Wenn man sich der Abgrenzungsfrage hingegen von der druckgeräterechtlichen Seite annähert, ergibt sich ein abweichendes Bild: Gemäß Art. 1 Abs. 3.6 Richtlinie 97/23/EG sollen Geräte, die nach Art. 9 Richtlinie 97/23/EG höchstens unter die Kategorie I fielen und die von der Richtlinie 89/392/EWG, das ist eine Vorgängerrichtlinie zur EG-Maschinenrichtlinie 2006/42/EG, erfasst werden, nicht unter das europäische Druckgeräterecht fallen. Diese Geräte sollen mithin allein am Maßstab des europäischen Maschinenrechts zu messen sein.

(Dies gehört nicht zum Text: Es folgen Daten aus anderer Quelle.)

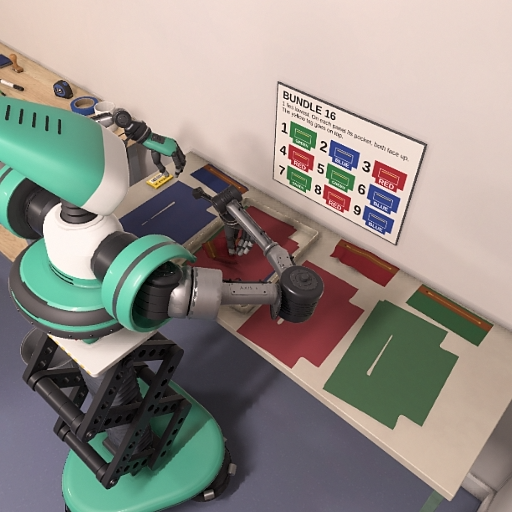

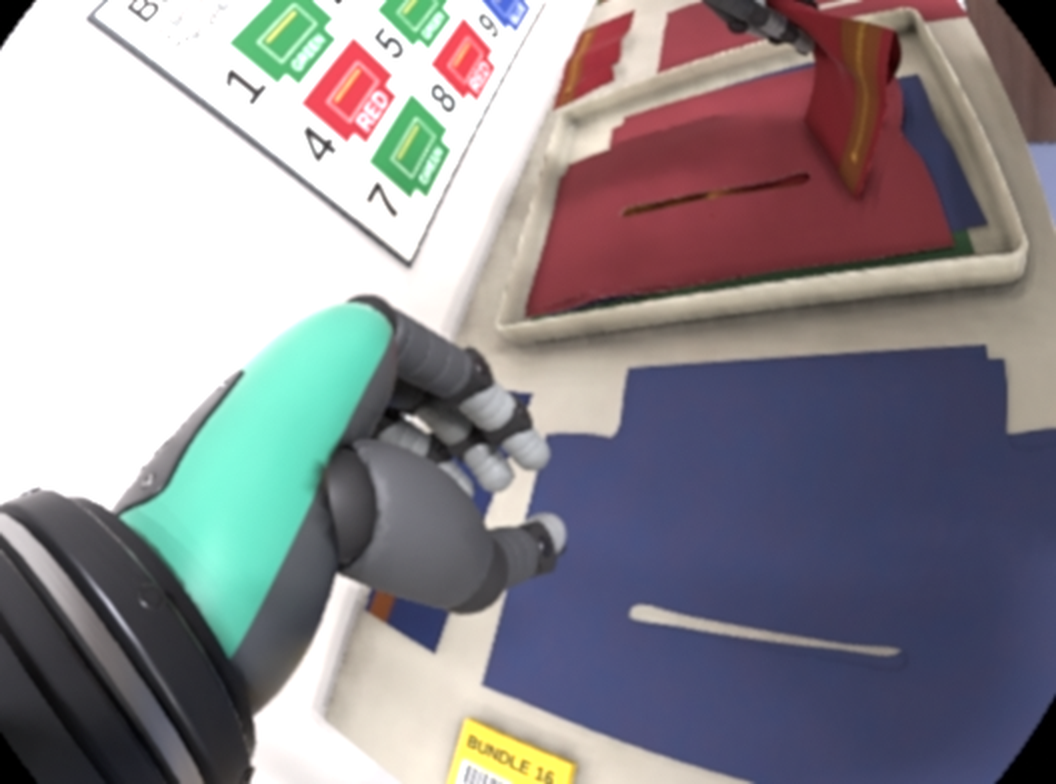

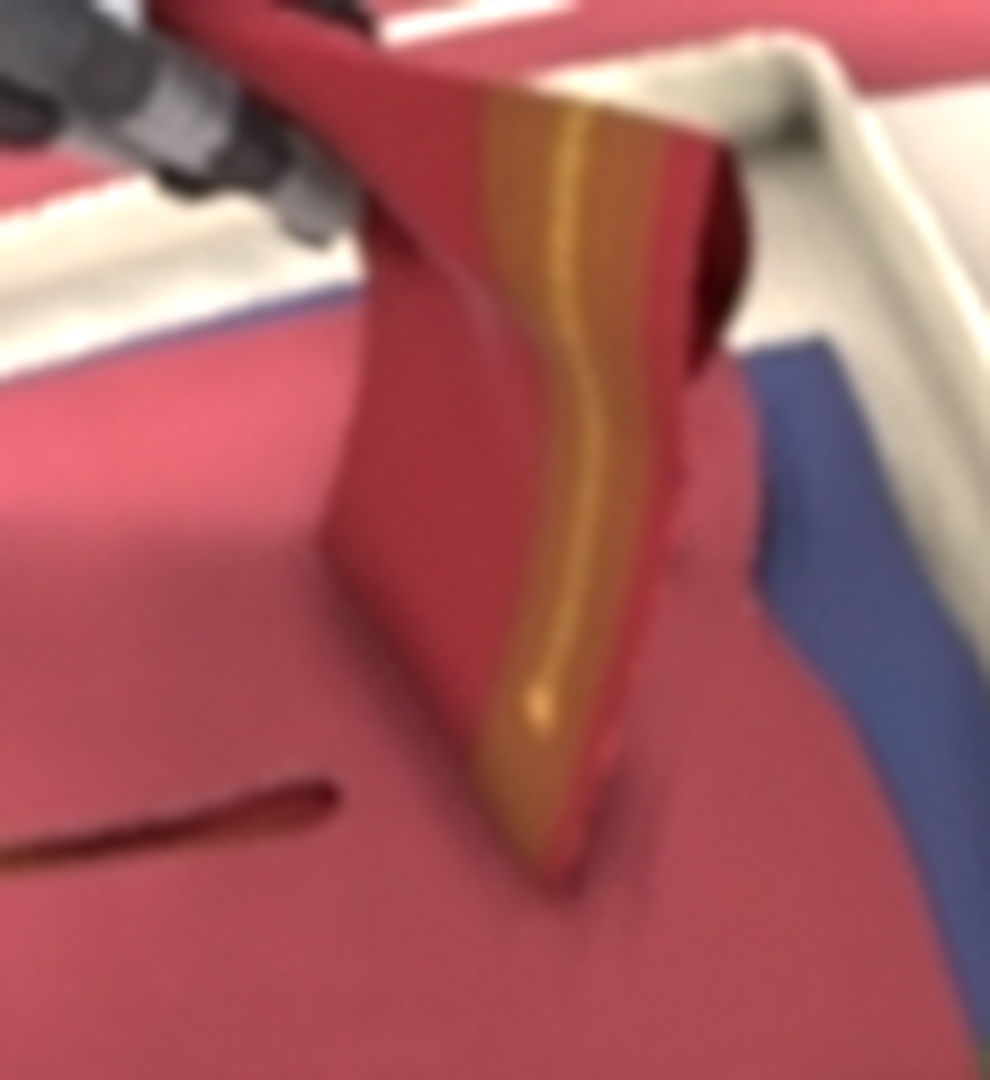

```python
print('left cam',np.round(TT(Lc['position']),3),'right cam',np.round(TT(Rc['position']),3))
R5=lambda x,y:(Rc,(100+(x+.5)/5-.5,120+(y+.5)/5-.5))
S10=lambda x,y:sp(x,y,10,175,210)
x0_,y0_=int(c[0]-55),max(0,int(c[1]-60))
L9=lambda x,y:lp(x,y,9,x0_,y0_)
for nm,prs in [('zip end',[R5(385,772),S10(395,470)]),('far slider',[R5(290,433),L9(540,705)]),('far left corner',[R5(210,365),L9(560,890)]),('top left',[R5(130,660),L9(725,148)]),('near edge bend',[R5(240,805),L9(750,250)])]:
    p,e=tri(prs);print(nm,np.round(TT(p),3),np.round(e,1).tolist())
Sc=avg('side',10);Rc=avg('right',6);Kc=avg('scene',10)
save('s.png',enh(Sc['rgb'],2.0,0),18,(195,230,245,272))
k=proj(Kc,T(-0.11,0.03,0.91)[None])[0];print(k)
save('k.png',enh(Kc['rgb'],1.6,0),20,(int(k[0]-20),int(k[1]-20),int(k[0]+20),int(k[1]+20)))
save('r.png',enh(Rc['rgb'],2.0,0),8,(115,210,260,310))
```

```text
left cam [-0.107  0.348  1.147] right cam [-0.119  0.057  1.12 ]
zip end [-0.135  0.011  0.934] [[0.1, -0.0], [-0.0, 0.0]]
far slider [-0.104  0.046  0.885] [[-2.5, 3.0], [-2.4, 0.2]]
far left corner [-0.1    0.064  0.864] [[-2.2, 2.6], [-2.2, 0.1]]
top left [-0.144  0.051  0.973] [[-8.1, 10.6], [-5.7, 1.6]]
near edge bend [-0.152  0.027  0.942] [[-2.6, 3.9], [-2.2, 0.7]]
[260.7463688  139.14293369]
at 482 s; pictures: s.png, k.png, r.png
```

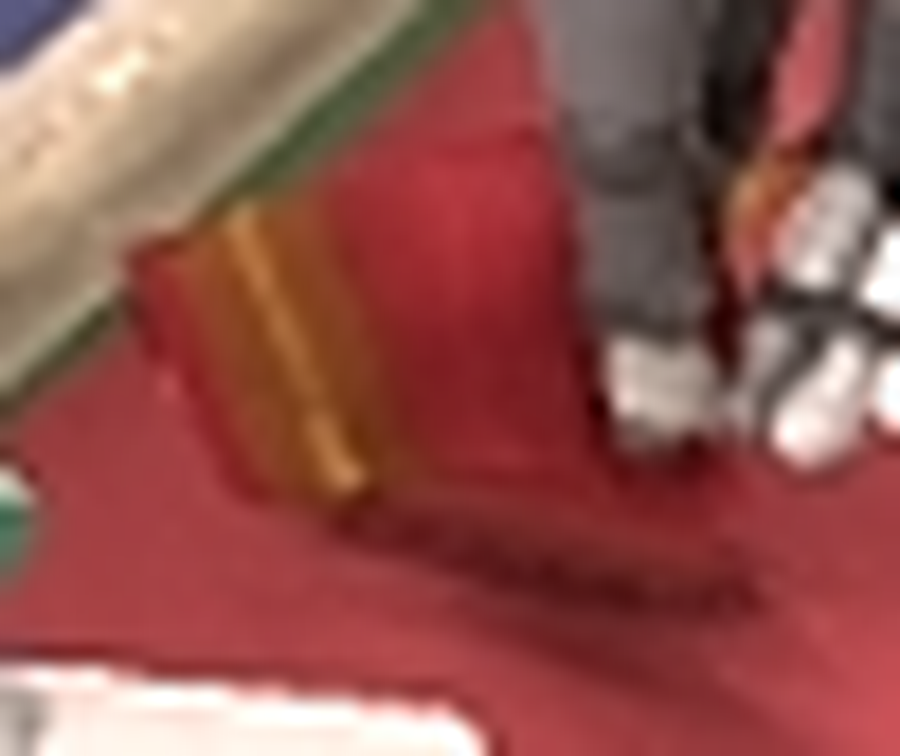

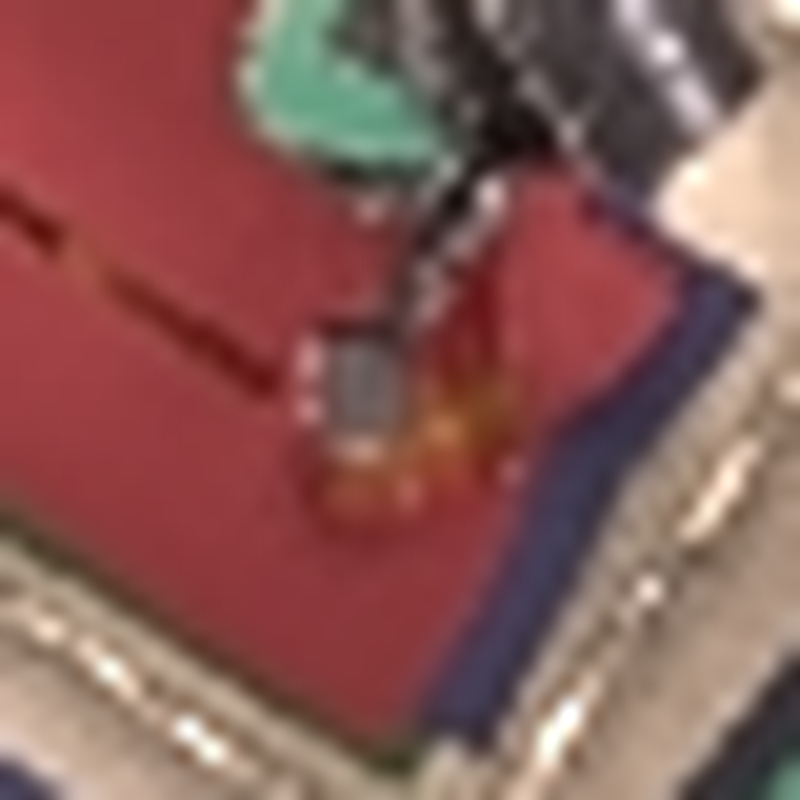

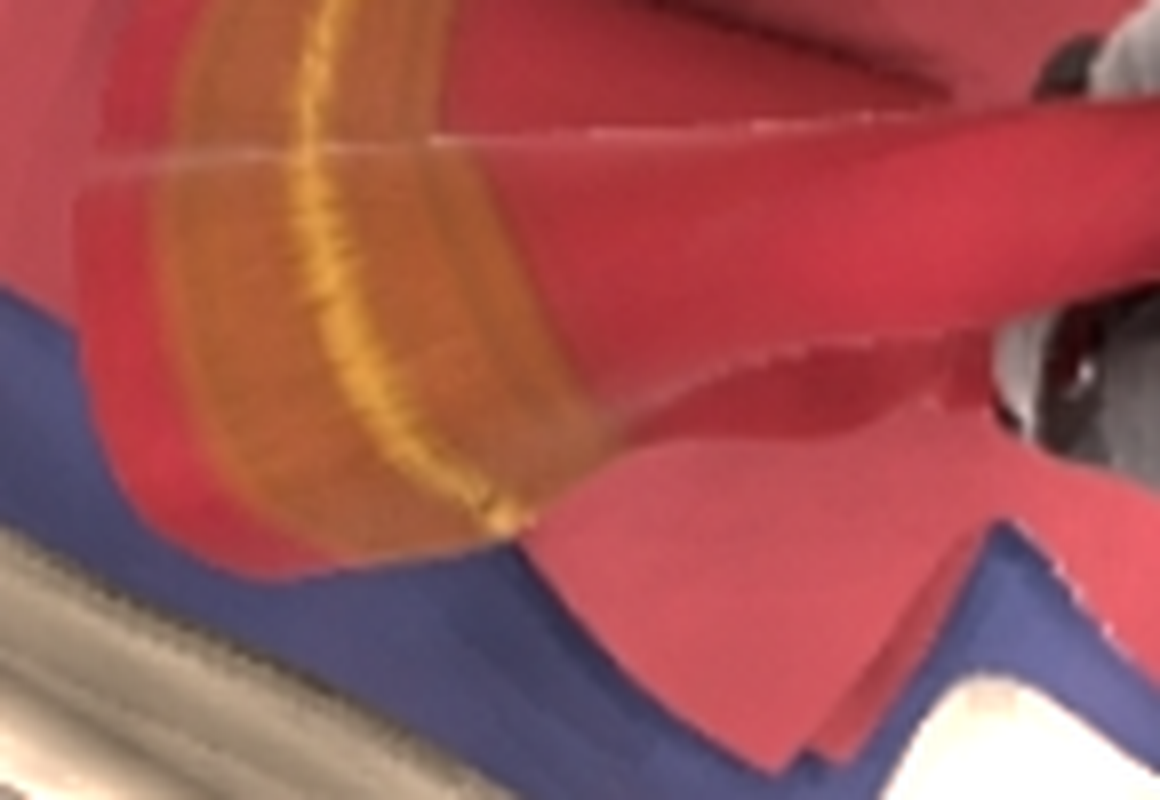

Vor dem geschilderten Hintergrund existieren somit im Ergebnis unvereinbare Vorgaben zur Bestimmung des Verhältnisses der Richtlinien 2006/42/EG und 97/23/EG. In der Praxis behilft man sich mit dem schon erwähnten Leitfaden für die Anwendung der Maschinenrichtlinie 2006/42/EG. Darin wird die druckgeräterechtliche Lösung bevorzugt: Druckgeräte, die nicht höher als in Kategorie I eingestuft sind und in Maschinen eingebaut werden, die in den Anwendungsbereich der EG-Maschinenrichtlinie fallen, sind und bleiben danach aus dem Anwendungsbereich der Richtlinie 97/23/EG herausgenommen. Art. 3 Richtlinie 2006/42/EG findet mithin insoweit keine Anwendung. Diese Abgrenzungsformel gilt im Übrigen auch für solche Druckgeräte der Kategorie I, die einzeln in Verkehr gebracht werden, wenn sie dazu bestimmt sind, zum Teil einer Maschine zu werden.

Bei Druckgeräten der Kategorien II-IV kommt es dementsprechend zur parallelen Anwendbarkeit der Richtlinien 97/23/EG und 2006/42/EG.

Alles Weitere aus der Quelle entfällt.